Nascido no seio de uma família porto-riquenha no Bronx, Nova York, em 1950, William Anthony Colón Román descobriu o trombone em tenra idade, um instrumento que na época não era comum nos conjuntos de música latina, dominados pelos trompetes. Sua decisão de adotá-lo se tornaria uma de suas marcas registradas, trazendo um som mais grave, rico e jazzístico para a incipiente cena salsa do final dos anos 60. Com apenas 17 anos, assinou com a gravadora Fania Records, o epicentro do movimento salsa, e lançou seu álbum de estreia "El Malo" em 1967. Este trabalho, carregado de energia crua e letras que refletiam a realidade das ruas urbanas, catapultou-o à fama e estabeleceu o modelo para o que ficaria conhecido como "salsa dura".

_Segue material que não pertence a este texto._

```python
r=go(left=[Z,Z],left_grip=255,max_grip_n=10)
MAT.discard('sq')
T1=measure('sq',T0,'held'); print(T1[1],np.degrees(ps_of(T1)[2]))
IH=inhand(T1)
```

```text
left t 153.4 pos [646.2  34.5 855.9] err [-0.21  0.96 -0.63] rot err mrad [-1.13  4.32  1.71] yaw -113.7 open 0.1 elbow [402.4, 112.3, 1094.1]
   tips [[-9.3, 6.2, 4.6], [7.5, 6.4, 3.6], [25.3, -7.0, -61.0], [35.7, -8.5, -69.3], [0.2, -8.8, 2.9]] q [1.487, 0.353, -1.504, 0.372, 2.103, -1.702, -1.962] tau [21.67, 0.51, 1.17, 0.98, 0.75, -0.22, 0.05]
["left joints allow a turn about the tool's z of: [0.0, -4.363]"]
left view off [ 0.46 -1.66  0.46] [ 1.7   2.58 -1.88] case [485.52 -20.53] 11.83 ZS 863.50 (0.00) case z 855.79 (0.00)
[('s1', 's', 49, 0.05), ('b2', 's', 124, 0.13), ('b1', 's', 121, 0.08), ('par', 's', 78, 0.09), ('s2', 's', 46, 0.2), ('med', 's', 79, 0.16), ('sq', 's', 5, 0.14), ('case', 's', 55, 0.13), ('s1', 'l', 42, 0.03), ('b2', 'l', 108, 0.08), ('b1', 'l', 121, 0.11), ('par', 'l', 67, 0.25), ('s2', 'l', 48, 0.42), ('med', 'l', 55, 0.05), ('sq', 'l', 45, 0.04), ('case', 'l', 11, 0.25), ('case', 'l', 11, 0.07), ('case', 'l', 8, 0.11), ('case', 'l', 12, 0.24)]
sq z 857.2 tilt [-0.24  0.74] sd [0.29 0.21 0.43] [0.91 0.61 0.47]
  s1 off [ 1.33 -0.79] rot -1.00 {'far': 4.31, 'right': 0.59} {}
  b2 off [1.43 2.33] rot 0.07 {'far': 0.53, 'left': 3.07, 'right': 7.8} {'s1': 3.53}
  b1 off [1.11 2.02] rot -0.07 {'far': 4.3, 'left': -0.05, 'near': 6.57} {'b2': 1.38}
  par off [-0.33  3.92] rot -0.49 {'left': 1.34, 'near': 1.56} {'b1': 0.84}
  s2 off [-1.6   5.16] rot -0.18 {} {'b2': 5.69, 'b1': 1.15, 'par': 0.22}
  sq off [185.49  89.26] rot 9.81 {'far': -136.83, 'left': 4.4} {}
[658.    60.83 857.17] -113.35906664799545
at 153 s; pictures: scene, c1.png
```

A carreira de Colón foi marcada por colaborações históricas, sendo a mais célebre sua associação com o cantor e compositor Héctor Lavoe. Juntos, formaram uma das duplas mais explosivas e produtivas da música latina, criando clássicos atemporais como "El Día de Suerte", "La Murga" e "Calle Luna, Calle Sol". Sua música não era apenas para dançar; suas letras, frequentemente escritas pelo brilhante letrista Rubén Blades, que também colaborou de perto com Colón, abordavam temas de justiça social, identidade latina, pobreza e política, elevando a salsa de música de entretenimento a um veículo de comentário social. Álbuns como "Siembra" (1978) com Rubén Blades são considerados obras-primas absolutas do gênero, fundindo complexidades musicais com narrativas profundas.
Além de seu impacto musical, Willie Colón foi um ativista e figura comunitária. Ele usou sua plataforma para defender os direitos dos imigrantes latinos e denunciar a desigualdade, levando essas lutas para palcos internacionais. Sua influência se estendeu por cinco décadas, com uma discografia que supera quarenta álbuns e inclui experimentações com jazz, música brasileira, rock e até ópera. Recebeu múltiplos prêmios Grammy Latinos e indicações ao Grammy, e sua música foi sampleada por artistas de hip-hop e diversos gêneros, testemunho de sua relevância duradoura.
O impacto de sua partida é imenso. Deixa um vazio no coração da cultura latina mundial. Desde estrelas da música até fãs anônimos, as reações destacam seu gênio, sua autenticidade e seu papel como mentor e pioneiro. "Willie não apenas mudou a música; mudou a forma como uma geração se via", declarou um colega músico em uma homenagem. Seu legado vive não apenas em suas gravações, mas na própria essência da salsa moderna e no espírito de inovação que ele incutiu em todos que o seguiram. Willie Colón, o "Malabarista do Trombone", deixa um som indelével e uma mensagem de orgulho e resistência que continuará a ressoar para sempre.